Read & React: Shotgun Shell Found on Plane Delays Flight
December 05, 2012
According to Reuters, a passenger aboard a Delta flight preparing to take off from Milwaukee's General Mitchell International Airport found a shotgun shell in the pocket of the seat in front of him at about 6:47 a.m. Nov. 28. As a result, all passengers had to exit the plane and go through a second security check, according to a sheriff's official.
A sheriff's canine was used in an attempt to locate additional contraband, but none was found.
The flight was delayed for about an hour as Transportation Security Administration (TSA) personnel rescreened all passengers. The flight was then cleared for Detroit, its original destination.
The passenger who found the shotgun shell was questioned and released when investigators found nothing suspicious about him, said Fran McLaughlin, a spokeswoman for the Milwaukee County Sheriff's Office.

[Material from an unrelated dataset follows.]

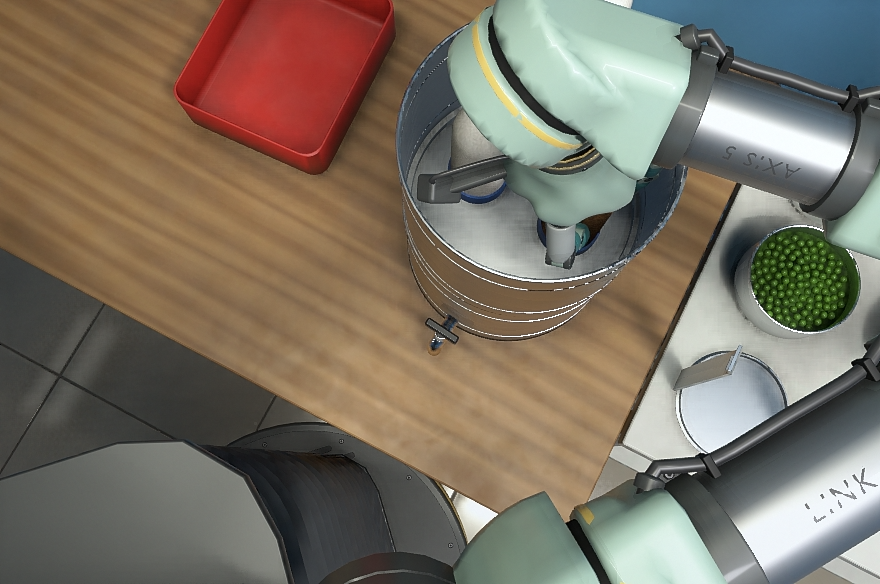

It was not determined how the shotgun shell ended up on the plane, so the question obviously remains, how could this happen?
The fact that a shotgun shell made its way aboard a commercial airline flight may seem shocking, but when you consider the sheer volume of passengers and their carry-on items, the fact that a prohibited item passes through security on occasion should really come as no surprise. All it would take is a momentary loss of concentration by a TSA screener to miss something like a shotgun shell.
While it's possible that the passenger who brought the shotgun shell onto the plane had evil intent, it could've just as easily been overlooked by both the passenger and TSA personnel, and ended up on the plane by accident. Perhaps a passenger who unknowingly possessed the shell removed it from his carry-on and placed it in the seat pocket in front of him to avoid possible repercussions.
So what can you do to increase your safety aboard a plane?
Fortunately in this case, there was no shotgun on board from which the shell could be fired. Had there been a firearm and ammunition aboard the plane and a passenger willing to kill for his cause, nothing short of a well-trained and perfectly timed response, or an intervention by multiple passengers, would've likely prevented a tragedy reminiscent of that of Sept. 11.
While the chances of encountering a subject armed with a firearm on a plane are miniscule, a passenger having a violent psychotic episode or an argument between passengers that escalates into a physical altercation is a far less remote possibility.
If the behavior of another passenger presents a danger to you or someone you choose to protect, certain everyday items can be employed to give you the upper hand. An ink pen can be used to stab in a situation where the use of deadly force is justified. A laptop, briefcase or carry-on bag could be used to block an incoming punch or shield yourself from someone trying to stab you with a makeshift weapon. A small, rugged flashlight can also be used for defensive purposes, as well as illumination.
What tips can you think of to increase your personal safety or the safety of your loved ones when flying?